My colleague offered to drive me home but I had to get to my daughter to see if she was safe. Others warned me that it was dangerous, but I could not stop. I had to find her.
I pushed the people who tried to hold me back and we drove to the school. Once there, I ran out of the car and around what remained of my daughter’s school complex. All I could see were the faces of children – shocked, scared, covered in dust and blood. I asked everyone if they had seen my daughter.
But no one could answer me through their cries and screams.
Then, suddenly, we looked up to see another rocket above us. “Everyone hide!” The people scattered and fell to the ground like leaves, hiding behind whatever structures remained. The rocket landed a few blocks away. People re-emerged, and we returned to searching for our children.
I looked for Renad between the blood-covered bodies of the children. I looked among the books and the bags for her name. As I rummaged through the rubble, the school papers and the body parts, I heard myself crying and screaming. I talked to each arm or leg I pulled from among the concrete: “Renad? Is this you? Oh God!”

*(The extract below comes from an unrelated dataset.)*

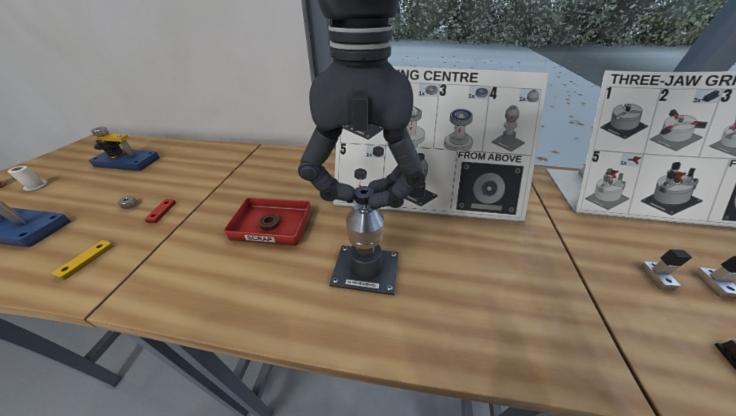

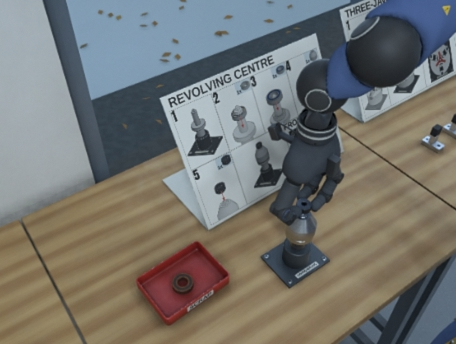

Extreme pain rolled over me, like the cold dead winter. I asked myself, what is the difference if this is my daughter’s or someone else’s arm or leg? All children are my children. My heart broke and I could not stop weeping. As I stood there sobbing, a gentle hand grabbed my shoulder. “My sister, Renad is at your house,” said the person it belonged to. “You swear to God?” I replied. He did not say a word.
Then like a sword to my heart, I blurted out the words: “Is she dead?”
In a state of shock, I found myself in front of my home. There were many cars and people there. I yelled at the crowd: “Where is she?”
“She’s in the living room,” they replied.
Inside, I found Renad on the floor, her body covered. I fell to the ground, wailing. Terrified that her precious body was mangled, I lifted the cover and saw her face. It was a beautiful yellowish colour. There was dust and sand trapped in her fine hairs. I rubbed my hands across her body and thanked God that she was in one piece.
I examined my baby’s face like it was the first time I had seen her and found that a piece of shrapnel had cut through her neck next to her ear, sparing her a long painful death. I yelled: “Why our children? How can humans be so cruel to kill our children?” I prayed that God would bring justice to the perpetrators of our suffering.
My family and friends urged me to let go of her body and to let them take her to the cemetery while it was safe to go outside. But I wasn’t ready. I needed more time to kiss and hold her.
My body and hands were covered with her blood.
Family and friends asked me: “Do you love her?”
“Of course I do, she is my other half, she is my everything,” I answered.
“Then let her go, let her be with God,” they told me. “God will have mercy on her, and will love her more than we can here. She is returning home, and will have a much better life in heaven than she has here in Syria.”
I will never forget her fragrance, her laughter, the delight of coming home to her voice. What is most difficult for me today, is calling out her name, knowing that she is not here to reply.
I still cannot pass by what is left of her school. The other mothers and I feel the same way, but we take comfort together. We talk about our great tragedy, and we wonder how the world can watch people murder children and do nothing.
My daughter was the best piece of me, and there is nothing harder than to experience losing that part of yourself, knowing that you will never see it again. I pray that God will have mercy on me, and any mother in the world who loses her child to any kind of harm.
The children of al-Haas school were not killed only by air strikes and bombs on October 26. They were killed by a lack of compassion, humanity and justice from the world.
This is my story. I had to share it through my great pain. I am the mother of the martyred 13-year-old girl, Renad Khaled Al Daaef. I ask for your support to help us stop the atrocities being committed against our children in Syria.